VT and BAE Systems will have equal Board representation and voting
rights in the JV. The underlying economic interest of VT in the JV
will be 45 per cent., while that of BAE Systems will be 55 per cent.
Arrangements will be put in place such that, for the period to March
2010, VT will have the right to receive enhanced cash distributions
from the JV reflecting its higher relative contribution to the JV’s
anticipated profitability over that period. The Transactions taken
together are expected to be broadly earnings neutral to VT’s earnings
per share (prior to amortisation and fair value adjustments arising
from the Transactions)(1).
BAE Systems will have the option to acquire VT’s shareholding in the
JV after three years from completion (subject to certain conditions).
VT will have the option to sell its shareholding in the JV to BAE
Systems, with effect from any time one year after completion. It is
not VT’s current intention to exercise its put option within the next
three years. However, these options provide VT with certainty of value
and a source of capital in the medium term to effect growth in its
support services businesses.
The price in cash which will be payable by BAE Systems on any option
exercise will be the subject of negotiation at that time or, failing
agreement, as determined by an independent expert. However, BAE
Systems will pay a minimum price equivalent to a value of £380m for
all of VT Group’s shareholding (subject to certain adjustments).

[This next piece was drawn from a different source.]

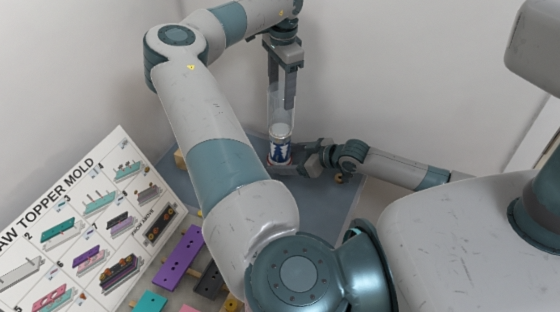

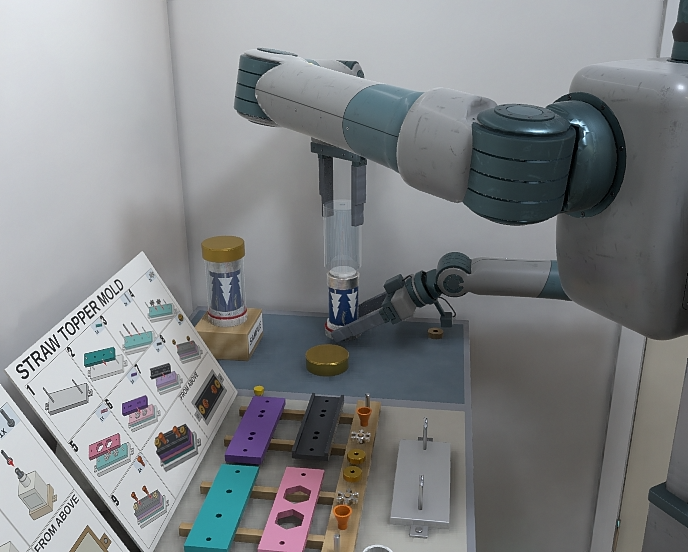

If VT exits the JV, applicable regulatory approvals will be required
and, if the put option is exercised, VT shareholder approval. UK MoD
approval will only be required if, contrary to its current intentions,
VT wishes to exit within three years of the signing of a formal Terms
of Business Agreement with the MoD.
VT will pay up to £75 million (plus interest) for BAE Systems’
shareholding in Flagship. £65 million (plus interest) will be payable
in cash three years from completion or, if earlier, upon VT exiting
the JV. Contingent on the development of Flagship’s business, either a
further £10 million will be payable by VT, or a repayment of £10
million will be made by BAE Systems. In addition, BAE Systems will not
have to repay £15.6 million of shareholder loans made to it by
Flagship.
The Transactions are conditional upon, amongst other things, VT
shareholder approval and regulatory clearances and signing of a
legally binding interim ToBA or other legally binding agreement with
the MoD and are expected to complete by the end of 2007.

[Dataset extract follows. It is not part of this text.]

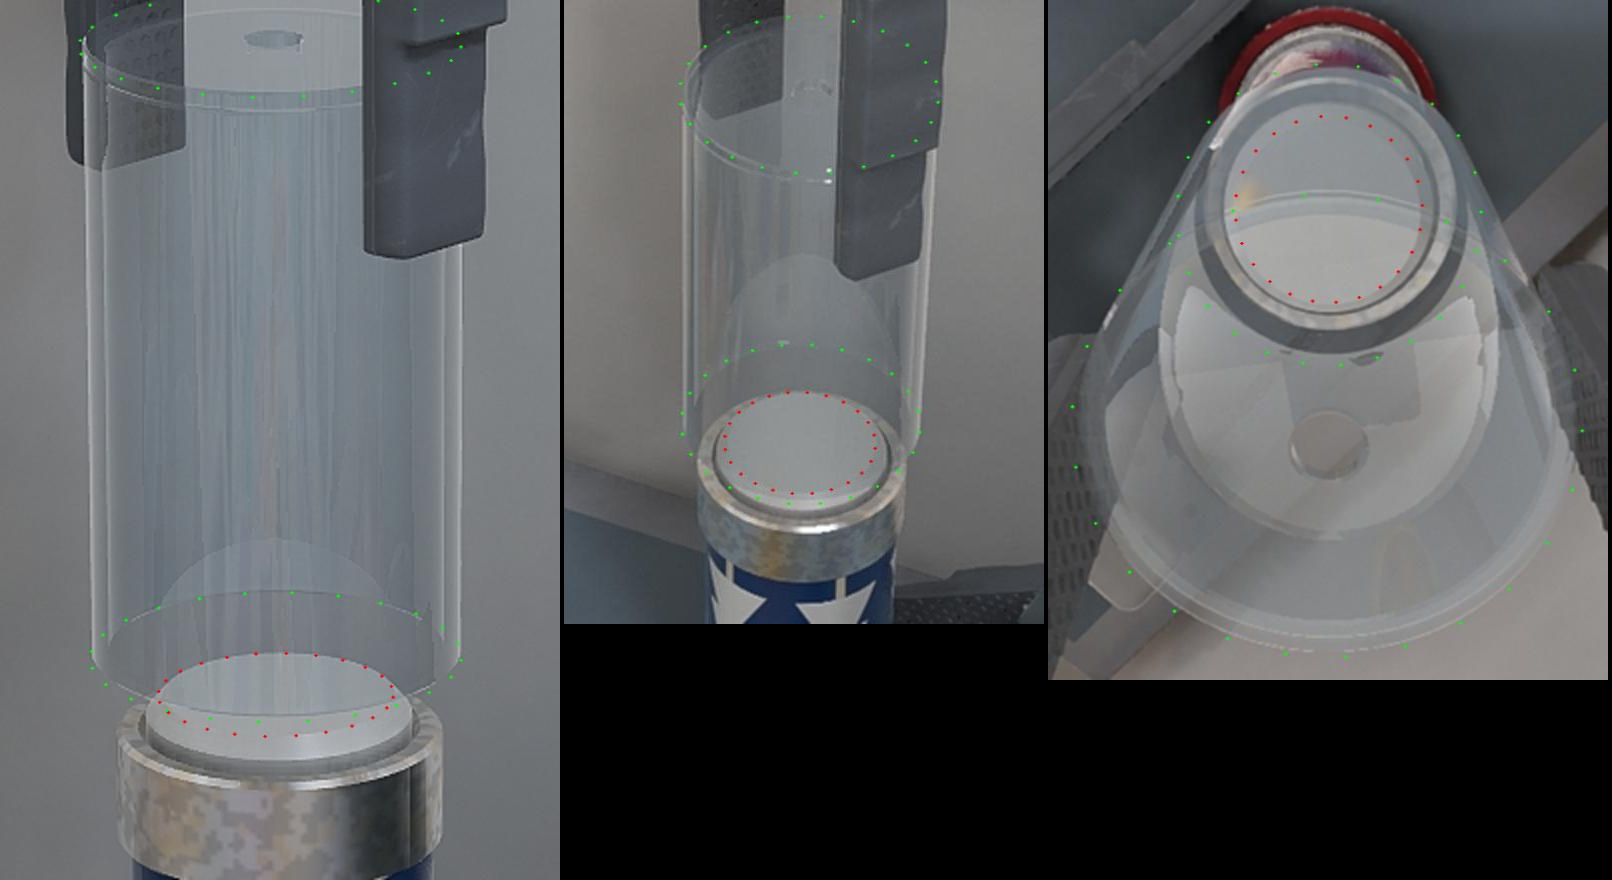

Paul Lester, Chief Executive of VT, commented:
“This agreement will create stability in the UK naval shipbuilding
industry for the foreseeable future, particularly with today’s welcome
news from the UK Government confirming the CVF aircraft carrier
programme. It implements a major element of the Defence Industrial
Strategy and will create a strong, combined UK naval shipbuilding
company well equipped to compete on the world stage.
“VT looks forward to bringing its expertise to the new joint venture
and we remain committed to the industry for at least the next three
years. This Framework Agreement, alongside the acquisition of the
remaining shareholding in Flagship, offers VT greater focus on our
developing support services business and we will continue to seek
increased opportunities for organic and acquisition-led growth."